Katamari Car Project
So, about two months ago Penny Arcade announced a contest, to give away some awesome prizes to whoever made the best Katamari of their very own.
These were some awesome prizes, so I really wanted to make a great, original entry. I decided to fashion a Katamari Car, a Car-Tamari.
First, I want you to have a look at what I did.
Here is the car as it was before I started work. I apologize that I forgot to take a great overall picture.
As you can see, we are working with a silver 1995 Dodge Caravan. It is heavily rusted, especially on the roof, due to a faulty paint/primer coat that was applied at the factory. There was a recall, but my grandfather, who owned the car at the time, never took it in, and so it languished until it came into my hands.
So not a ton to lose. But it is a fully drivable, road-worthy car, and so would be, so far as the internet could tell me, the first ever street-legal Car-Tamari.
I got to work in late October, and I learned a lot along the way. Spray paint? Pain in the ass. Painting with a brush is much easier for most things.
Scraping the rust off was a real must.
It would be far better in future to do this in the Summer; fall in Wisconsin is very windy.
I dodged my landlord for the first few days, but eventually, I realized that no one really cared what I was doing.
After I got most of the rust off and a light layer of blue down via spray paint, it looked like this:
The gaps around the windows are from where I covered them up with posterboard and painter’s tape to get a nice edge; I intended to go back later with a brush and a can of the same color. Which I did, in fact.
I began applying Katamari style dots using the same technique, and had some mixed results. When it goes well, it really looks nice, but on oddly slanted surfaces the paint tends to run. Spraypaint is really messy too.
Next I had to finish the dots so I could get to touch up work. I had decided on a blue-green-white-red design, which looks a little bullseye-ish but it’s my Katamari, so I get to pick the colors.
As you can see, the roof was not neglected by any means.
By this point it was bitter cold in Wisconsin and getting worse by the day, so some work had to be done inside. Fortunately it was well and truly to the touch up phase now, so my esteemed roommate painted on a Prince for the back, to push the car.
This is what it looked like overall, at this point.
A bit more touching up on the Prince yielded this:
And after another few hours with a hand brush, the overall design is more or less finished. There are a couple little messy spots I want to clean up but it may have to wait for Spring.
Now, they took many weeks to judge the contest. I had reasonable hopes, and was eager to see what someone out there would surely do to top a Car-sized Katamari. I knew that there would be thousands of entrants and there are a lot of talented people out there.
So they announced it today.
I literally cannot fucking believe it.
The first prize goes to a piece of original art, a small clay sculpture. I find it distinctly underwhelming, but it is original art. The second prize?

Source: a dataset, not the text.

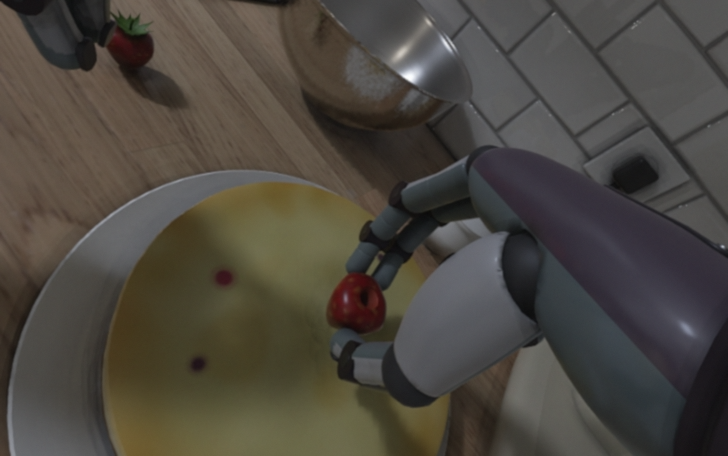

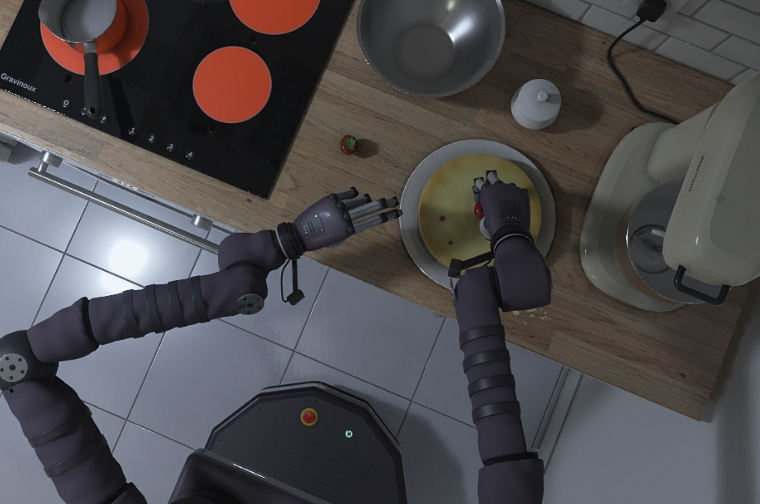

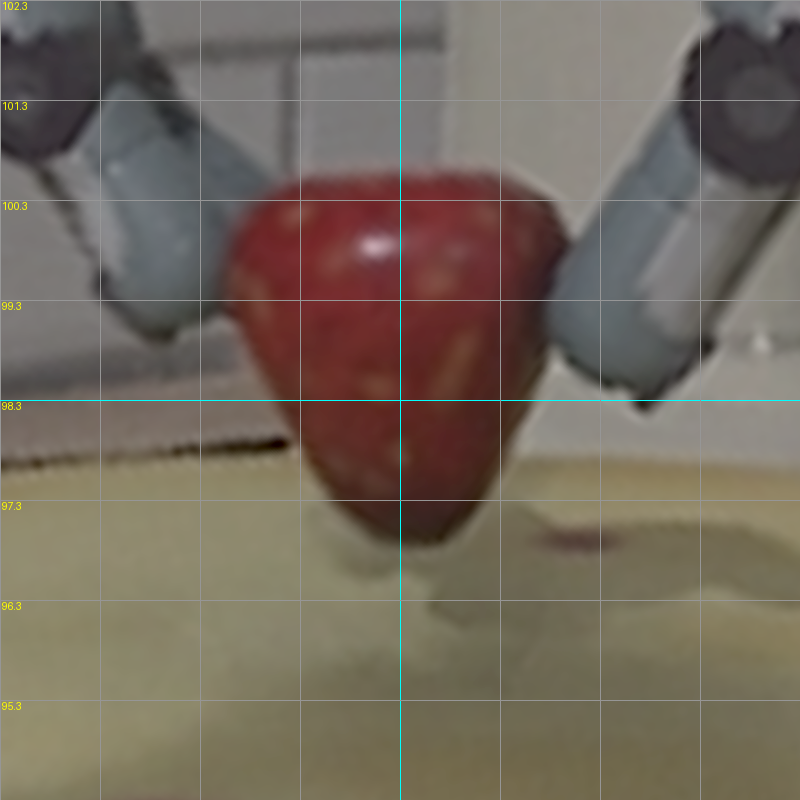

IT GOES TO A GODDAMNED KATAMARI KNIT HAT
This is literally unbelievable. There are THOUSANDS of Katamari knit hats online! This idea has been done, and done, and done to death. It is completely and utterly unoriginal. Fuck, it might even have been made from a pattern!
Great and powerful Google (or Great Gazoogle, for Sadly, No! fans), how many pages are there about Knit Hat Katamaris online?
Over FOUR THOUSAND.
Oh, but how many of them have pictures?
Over three thousand, five hundred!
This is surreal. You announce a contest for Katamari fans around the world to submit their earnest original works, and then you give second place to something completely unoriginal? That has literally been done thousands of times before?

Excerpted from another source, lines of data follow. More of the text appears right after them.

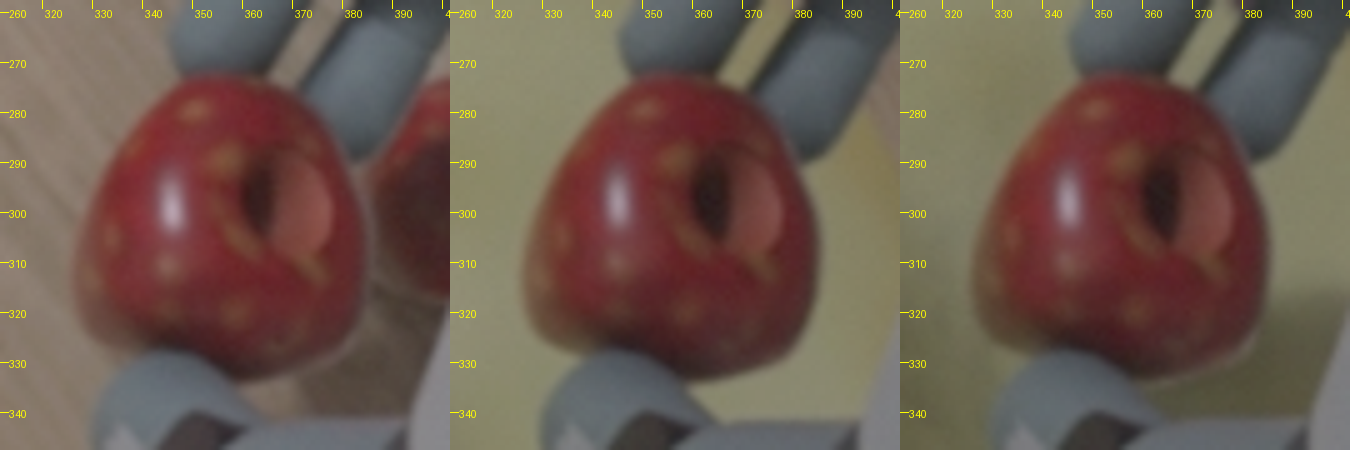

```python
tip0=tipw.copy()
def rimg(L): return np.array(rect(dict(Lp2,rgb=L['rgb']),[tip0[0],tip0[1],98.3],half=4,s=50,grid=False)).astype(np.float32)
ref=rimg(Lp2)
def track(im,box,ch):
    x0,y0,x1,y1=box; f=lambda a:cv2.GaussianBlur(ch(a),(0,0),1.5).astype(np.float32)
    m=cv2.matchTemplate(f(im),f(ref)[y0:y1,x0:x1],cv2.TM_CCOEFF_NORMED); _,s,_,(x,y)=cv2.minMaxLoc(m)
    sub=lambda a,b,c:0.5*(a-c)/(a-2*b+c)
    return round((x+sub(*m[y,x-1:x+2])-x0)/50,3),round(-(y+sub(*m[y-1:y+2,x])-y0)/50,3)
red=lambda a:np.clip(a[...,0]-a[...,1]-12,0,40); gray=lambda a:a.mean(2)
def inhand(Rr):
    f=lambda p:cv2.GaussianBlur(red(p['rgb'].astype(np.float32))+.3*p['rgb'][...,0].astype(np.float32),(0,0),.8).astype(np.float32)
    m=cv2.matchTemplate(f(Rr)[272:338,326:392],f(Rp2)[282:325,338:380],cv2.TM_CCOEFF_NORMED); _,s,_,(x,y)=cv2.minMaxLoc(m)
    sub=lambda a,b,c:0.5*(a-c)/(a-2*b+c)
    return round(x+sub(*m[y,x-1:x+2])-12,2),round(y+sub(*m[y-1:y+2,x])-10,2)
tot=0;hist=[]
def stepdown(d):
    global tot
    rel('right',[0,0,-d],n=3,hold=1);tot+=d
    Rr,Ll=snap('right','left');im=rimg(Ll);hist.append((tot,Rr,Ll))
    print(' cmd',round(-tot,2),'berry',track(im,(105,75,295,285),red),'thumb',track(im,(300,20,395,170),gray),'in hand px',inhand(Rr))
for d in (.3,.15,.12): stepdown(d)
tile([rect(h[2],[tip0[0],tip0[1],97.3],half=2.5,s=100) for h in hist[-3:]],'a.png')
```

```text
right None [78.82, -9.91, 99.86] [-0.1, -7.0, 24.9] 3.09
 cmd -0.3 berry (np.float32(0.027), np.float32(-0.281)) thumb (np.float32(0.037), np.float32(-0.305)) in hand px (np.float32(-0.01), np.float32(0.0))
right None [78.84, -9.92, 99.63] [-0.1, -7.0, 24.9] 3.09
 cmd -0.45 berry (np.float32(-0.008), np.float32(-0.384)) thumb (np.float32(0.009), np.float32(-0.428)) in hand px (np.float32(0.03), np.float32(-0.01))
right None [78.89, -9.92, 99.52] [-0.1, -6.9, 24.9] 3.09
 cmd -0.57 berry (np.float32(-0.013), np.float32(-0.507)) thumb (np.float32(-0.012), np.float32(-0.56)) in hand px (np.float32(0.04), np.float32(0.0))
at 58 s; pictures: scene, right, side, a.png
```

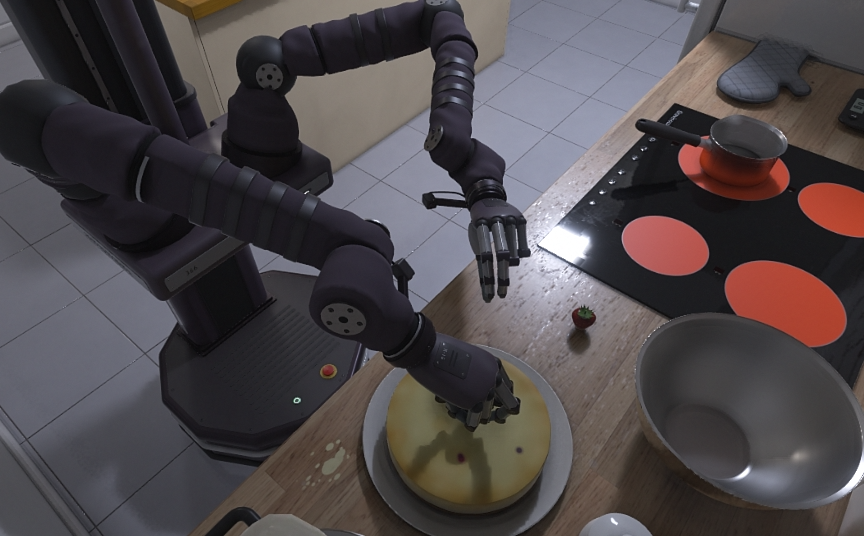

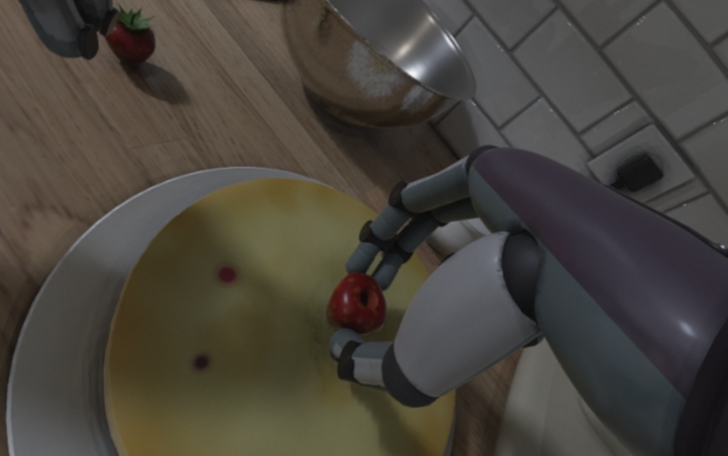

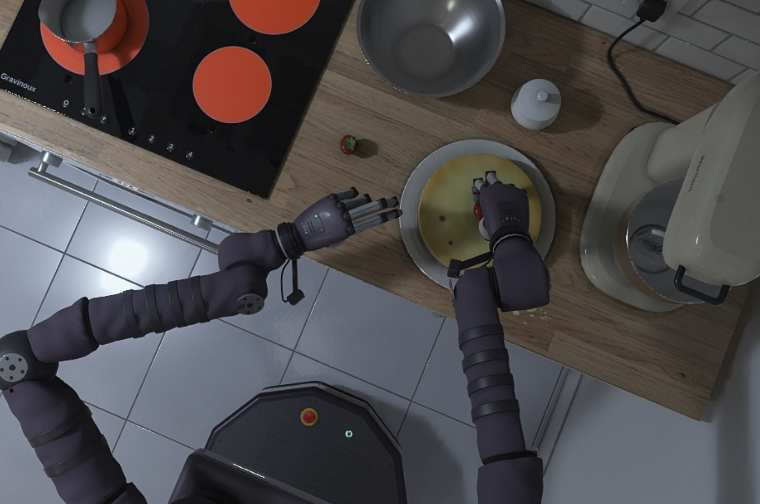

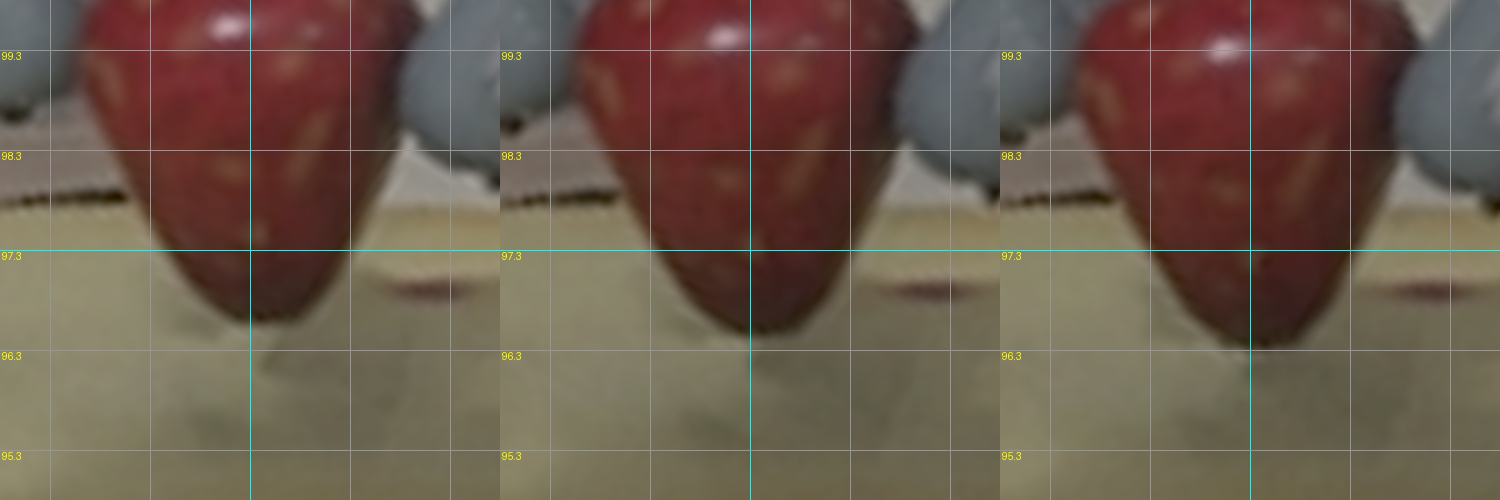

My roommate does custom knit hats, from patterns and from her own art, as a hobby. So do MILLIONS of other people. This is the videogame equivalent giving a Pulitzer prize to a whiny emo Myspace post.
The third place goes to… another knitted Katamari!

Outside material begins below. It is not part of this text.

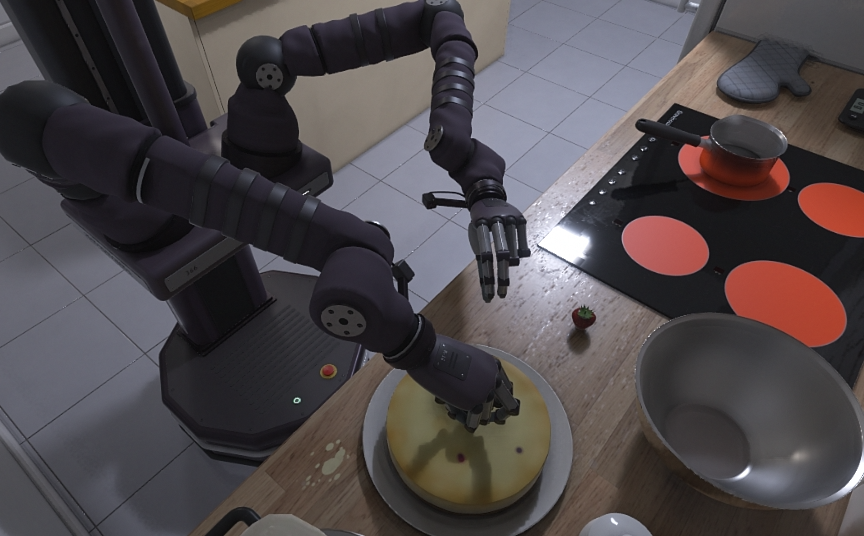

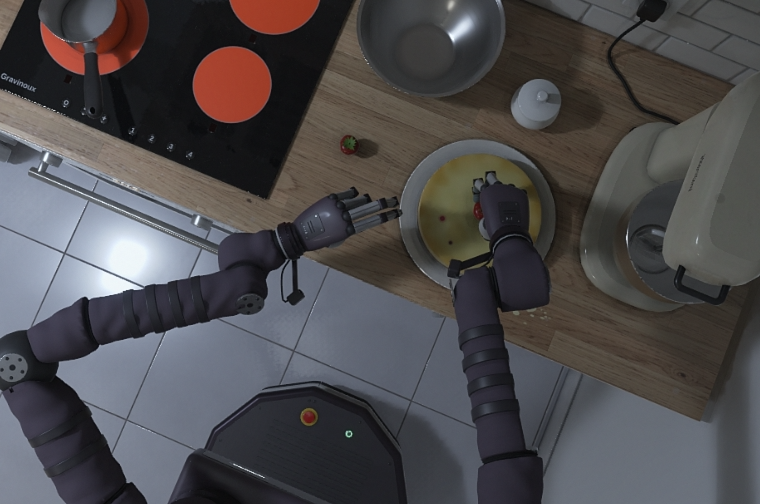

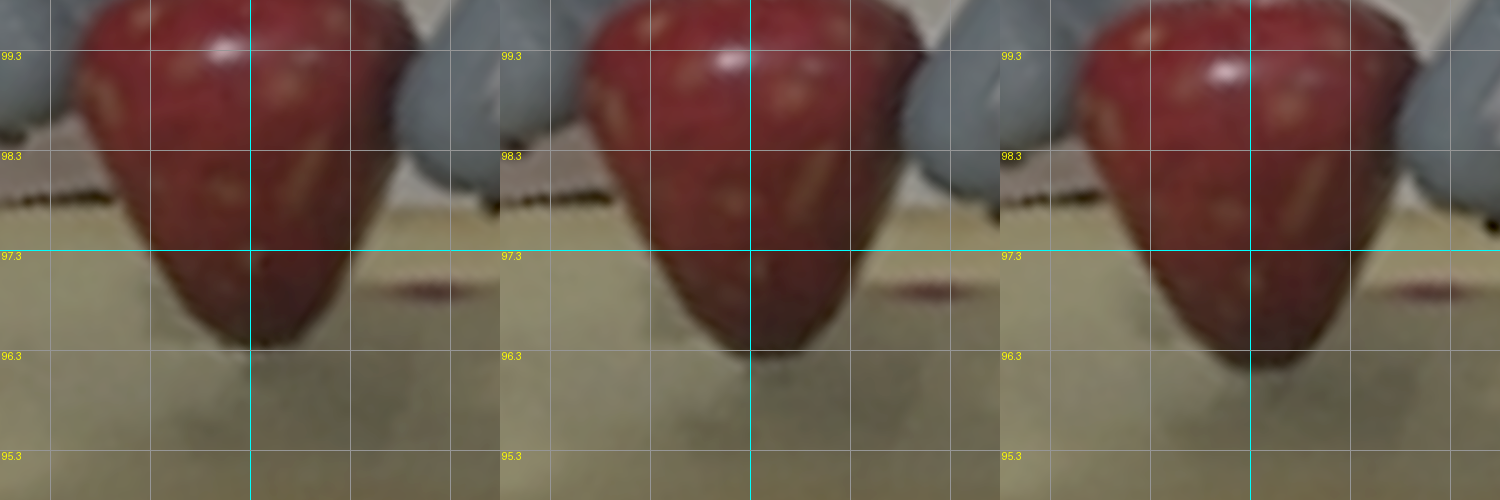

Ok, so this one has a magnet in it. Which has also been done to death! In fact, I read about someone coming up with a magnetic katamari on Kotaku…
In 2006!
They were even for sale, for 25 dollars a piece!
Even better, they TOO can be made from patterns online, so you don’t even have to design it yourself!
Dear lord.
So yeah. I am completely stunned. It’s one thing to lose a contest to someone who does a better job, or a subjectively better job, or just does something wild and original and out of the box. But to lose to derivative hackery, or derivative hackery with a slightly clever twist from 2006?
This is staggeringly retarded. Thank you Mike and Jerry for wasting the time of untold numbers of fans, and for being either too lazy or too shortsighted to check Google before you hand out a once in a lifetime, irreplaceable prize.
Yeesh.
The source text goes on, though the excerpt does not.